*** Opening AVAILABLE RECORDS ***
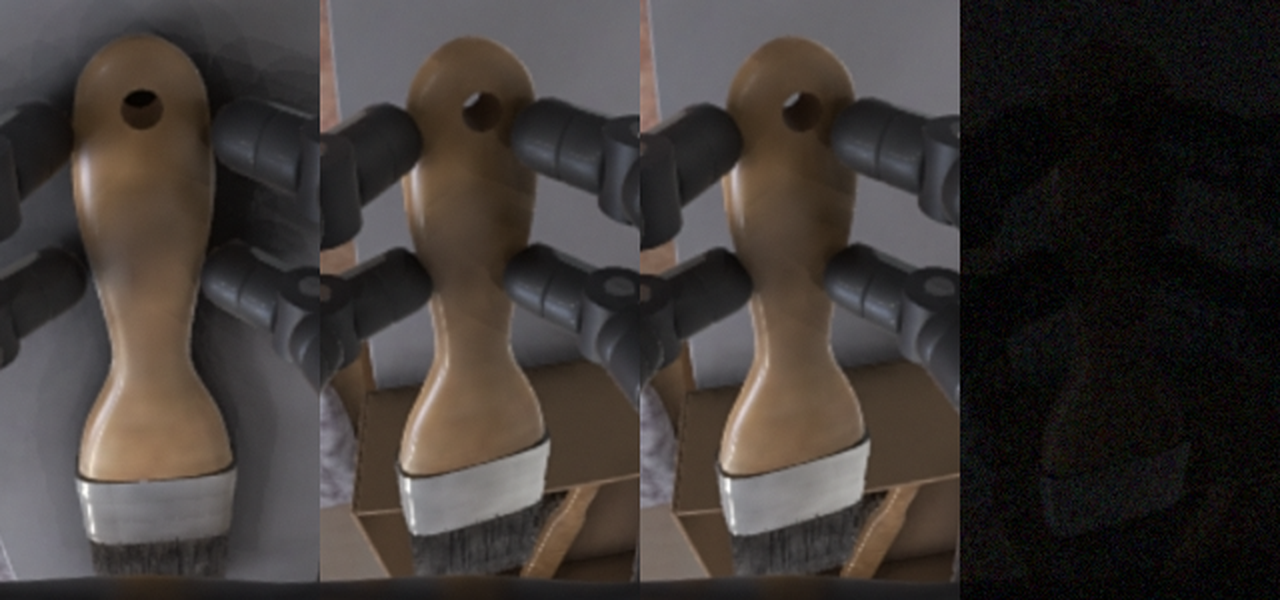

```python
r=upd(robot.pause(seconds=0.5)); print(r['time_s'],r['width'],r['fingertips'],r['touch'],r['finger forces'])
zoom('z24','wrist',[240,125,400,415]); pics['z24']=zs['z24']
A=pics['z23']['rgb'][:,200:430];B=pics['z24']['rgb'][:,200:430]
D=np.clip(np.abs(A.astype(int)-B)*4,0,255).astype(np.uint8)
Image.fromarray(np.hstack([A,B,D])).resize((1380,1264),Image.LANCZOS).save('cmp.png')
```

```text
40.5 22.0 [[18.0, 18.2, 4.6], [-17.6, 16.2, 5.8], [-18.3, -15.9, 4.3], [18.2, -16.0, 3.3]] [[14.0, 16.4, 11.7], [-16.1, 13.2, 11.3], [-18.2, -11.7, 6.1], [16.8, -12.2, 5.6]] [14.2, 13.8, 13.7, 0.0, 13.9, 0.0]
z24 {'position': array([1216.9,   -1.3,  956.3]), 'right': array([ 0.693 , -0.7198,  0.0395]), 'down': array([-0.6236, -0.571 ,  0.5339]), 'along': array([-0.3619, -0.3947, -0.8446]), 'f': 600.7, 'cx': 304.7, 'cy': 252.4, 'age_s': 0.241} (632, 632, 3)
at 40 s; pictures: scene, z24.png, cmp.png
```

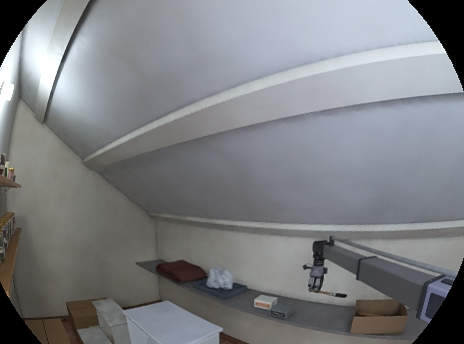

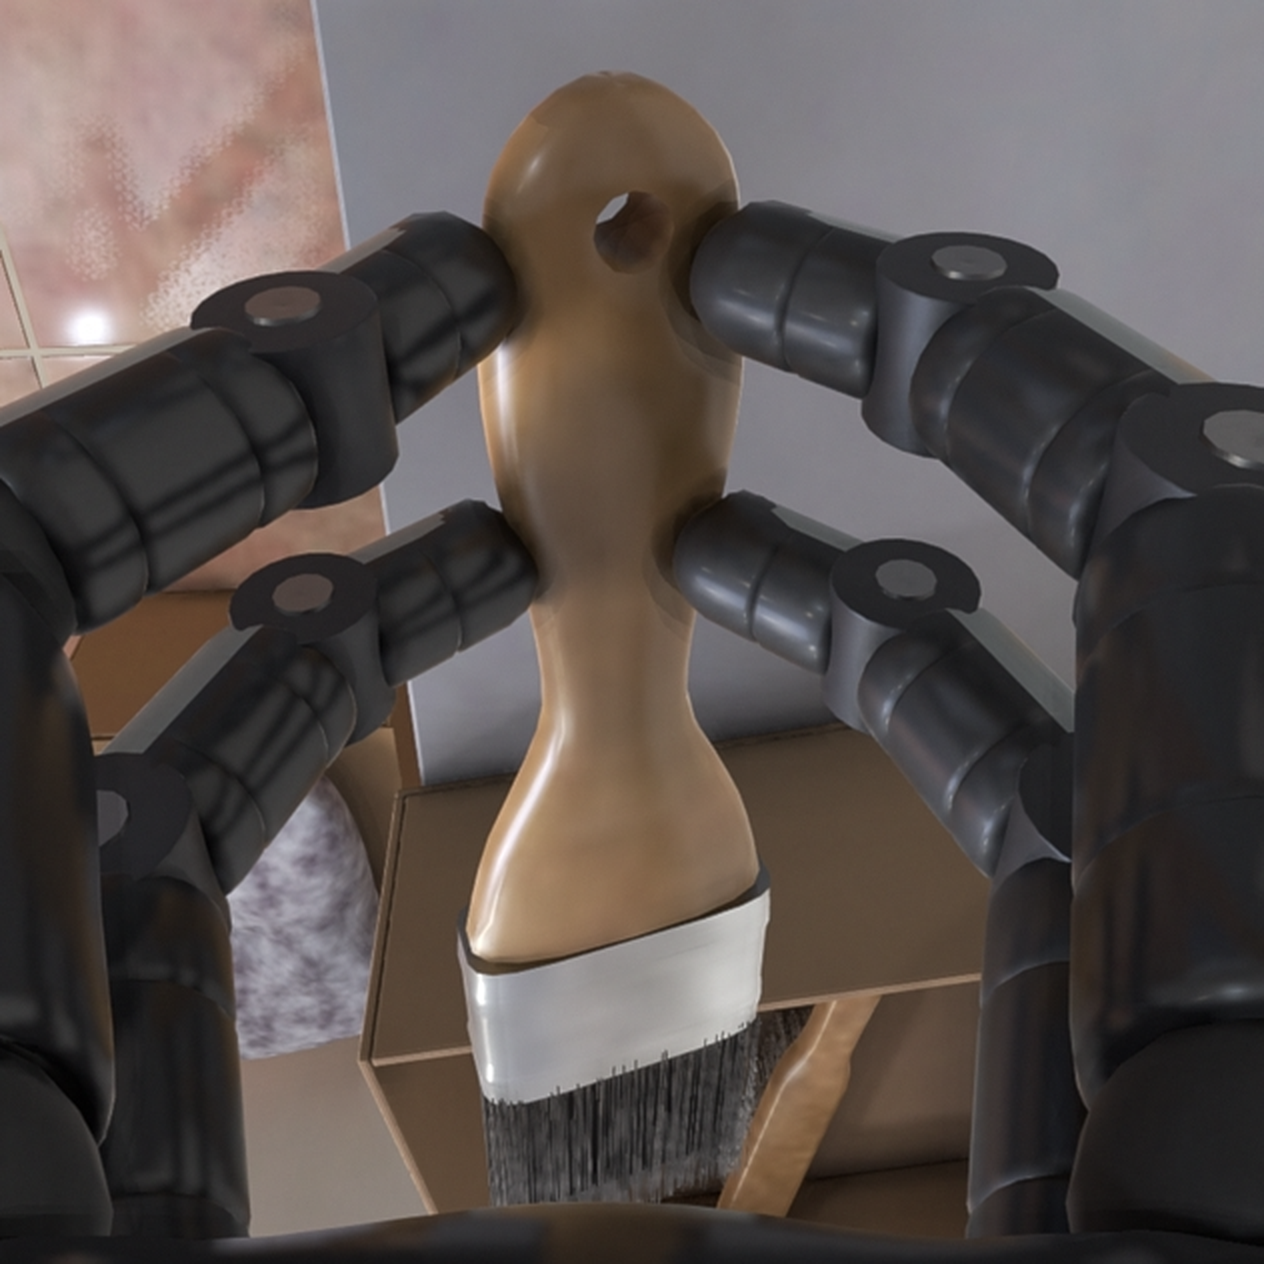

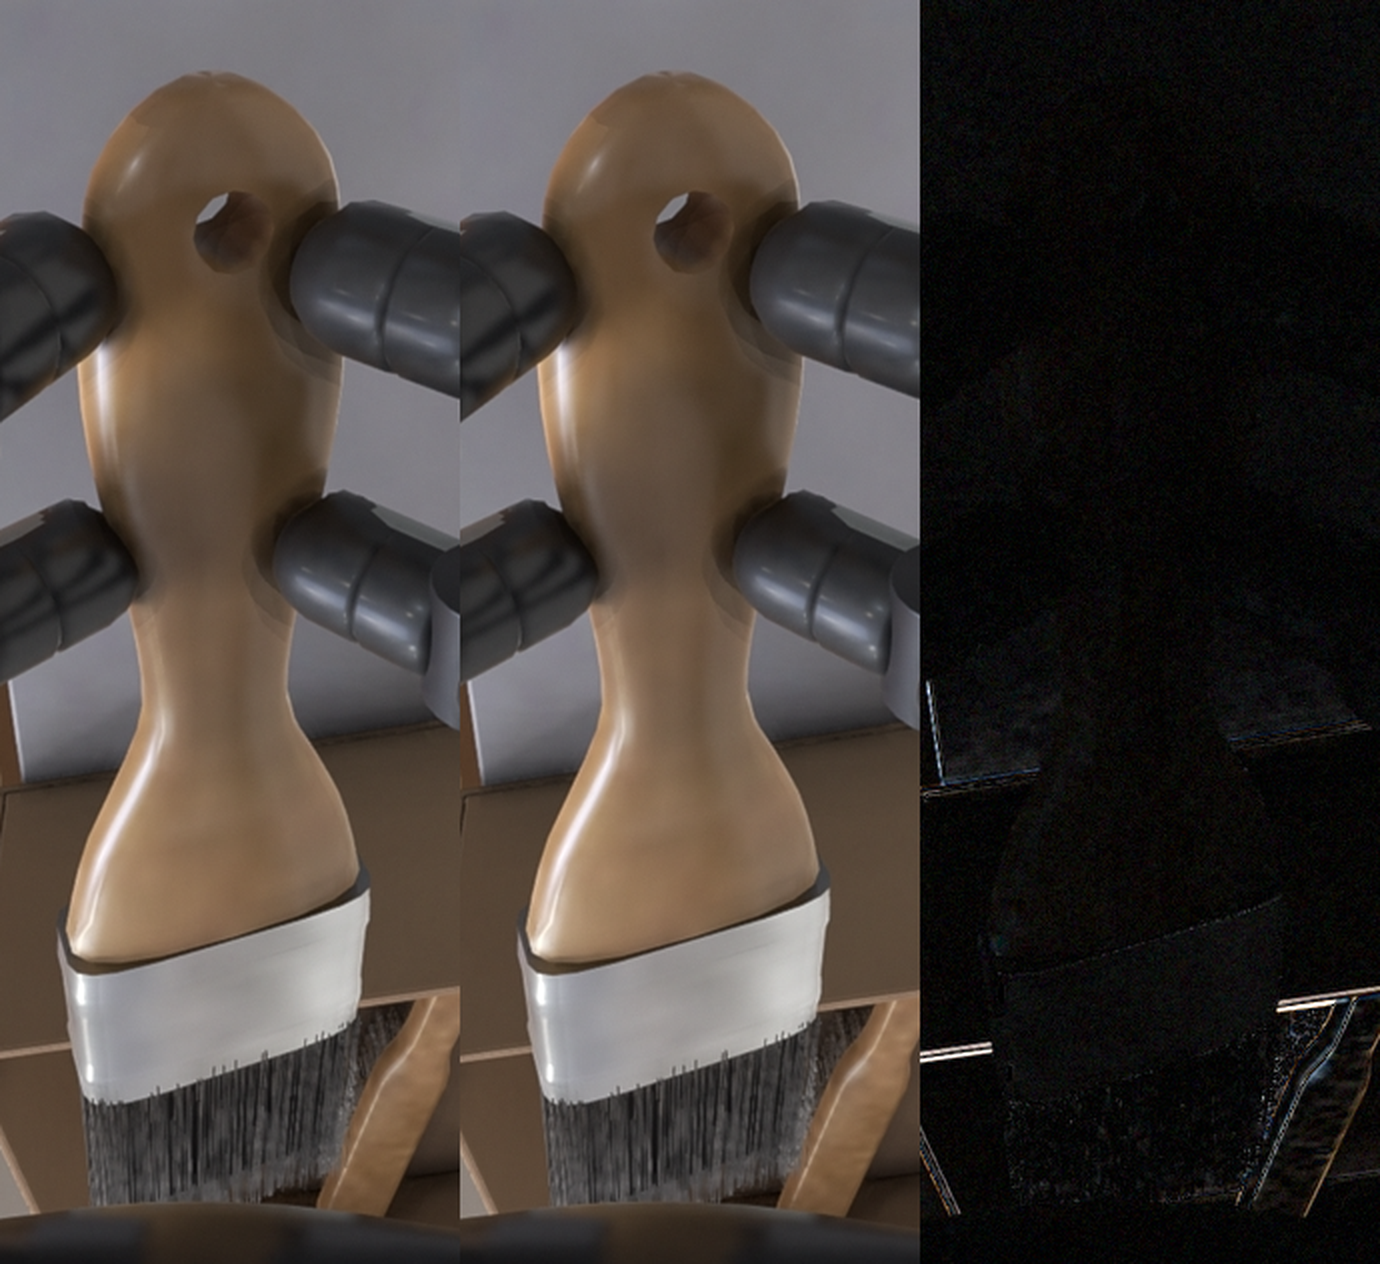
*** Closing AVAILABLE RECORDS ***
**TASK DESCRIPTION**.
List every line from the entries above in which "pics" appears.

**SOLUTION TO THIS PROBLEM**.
zoom('z24','wrist',[240,125,400,415]); pics['z24']=zs['z24']
A=pics['z23']['rgb'][:,200:430];B=pics['z24']['rgb'][:,200:430]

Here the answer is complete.